Jamaica is joining Barbados in the ranks of Caribbean “minisuperpowers,” reports the Miami Herald: “After years of being hobbled by crippling debt, double-digit deficits and negative growth, Jamaica, the largest island in the English-speaking Caribbean, is showing its ability to weather crises — and its hard-won economic stability is getting noticed along with the leadership of its prime minister.”
Paraguay
The Aquidaban ferry has been the only regular service deep into Paraguay’s Pantanal wetland for decades, traveling 500 miles up and down the Paraguay River, “delivering everything from dirt bikes to newborns.” But new roads carved across the country’s remote north threaten the regional institution, reports the New York Times.
Uruguay
Uruguayan President Luis Lacalle Pou’s efforts to appropriately place (or dispose of) a Nazi artifact salvaged from the Rio de la Plata are foundering amid intense national and international disagreement, reports the Washington Post.
On the 1st of July in Amsterdam at the commemoration of the abolition of slavery on that date in 1863, 160 years ago, King Willem Alexander of the Netherlands offered his apology for the role of the State of the Netherlands and its West Indian Company for the practice of slavery in its Caribbean and South American colonies. For 300 years Africans were abducted, cruelly deported and inhumanely put to work on the Dutch plantations on the Caribbean islands of Curaçao, Aruba, Bonaire, Sint Eustatius, Saba, Sint Maarten and on the South American mainland Suriname. The Dutch participation in the slave-trade consisted of approximately 600.000 persons.

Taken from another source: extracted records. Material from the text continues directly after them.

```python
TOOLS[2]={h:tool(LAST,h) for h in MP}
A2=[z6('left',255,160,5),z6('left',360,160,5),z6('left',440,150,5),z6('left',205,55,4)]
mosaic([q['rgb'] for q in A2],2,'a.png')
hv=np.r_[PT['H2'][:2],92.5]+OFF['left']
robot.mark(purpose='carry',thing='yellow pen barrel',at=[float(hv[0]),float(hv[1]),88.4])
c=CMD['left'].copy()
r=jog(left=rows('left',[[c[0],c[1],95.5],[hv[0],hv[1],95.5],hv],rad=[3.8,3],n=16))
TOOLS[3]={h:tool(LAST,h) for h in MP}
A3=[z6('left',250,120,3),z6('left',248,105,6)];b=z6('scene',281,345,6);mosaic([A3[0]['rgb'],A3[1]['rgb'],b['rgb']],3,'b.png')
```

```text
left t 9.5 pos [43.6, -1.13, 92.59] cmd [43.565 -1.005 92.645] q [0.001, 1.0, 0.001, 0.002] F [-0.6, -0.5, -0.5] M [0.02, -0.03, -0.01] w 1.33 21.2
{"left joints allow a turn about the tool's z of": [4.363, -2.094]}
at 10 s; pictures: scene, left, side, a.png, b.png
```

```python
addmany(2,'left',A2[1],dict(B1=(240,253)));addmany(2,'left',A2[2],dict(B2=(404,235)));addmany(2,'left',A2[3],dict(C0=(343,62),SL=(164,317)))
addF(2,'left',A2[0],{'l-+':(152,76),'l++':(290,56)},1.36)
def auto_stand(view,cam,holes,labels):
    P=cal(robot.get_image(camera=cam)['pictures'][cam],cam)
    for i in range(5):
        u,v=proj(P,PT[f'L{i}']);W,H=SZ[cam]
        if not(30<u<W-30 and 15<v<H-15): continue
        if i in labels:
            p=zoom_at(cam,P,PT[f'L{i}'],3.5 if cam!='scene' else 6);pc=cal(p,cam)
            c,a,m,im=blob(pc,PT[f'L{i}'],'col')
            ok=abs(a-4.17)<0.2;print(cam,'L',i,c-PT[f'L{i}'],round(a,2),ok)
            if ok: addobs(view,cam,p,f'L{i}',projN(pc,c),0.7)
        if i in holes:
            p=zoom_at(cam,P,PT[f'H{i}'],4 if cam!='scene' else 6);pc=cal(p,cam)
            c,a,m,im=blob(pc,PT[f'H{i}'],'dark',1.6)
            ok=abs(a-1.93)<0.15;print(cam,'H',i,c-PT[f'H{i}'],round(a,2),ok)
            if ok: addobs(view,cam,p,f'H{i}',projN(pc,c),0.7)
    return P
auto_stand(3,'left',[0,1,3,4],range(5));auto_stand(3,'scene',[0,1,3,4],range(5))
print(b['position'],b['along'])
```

Moreover he asked for forgiveness as to the passivity of his own family, the house of Oranje-Nassau, in respect to this practice during this period, due to the benefits they obtained from it. These excuses were directed at the inhabitants of the said territories that are still part of the Kingdom of the Netherlands, and Suriname which gained independence in 1975. He mentioned the present day consequences of the tradition of slavery reflected in racism and discrimination still present in Dutch society. This commemoration is meant to be part of the struggle against this.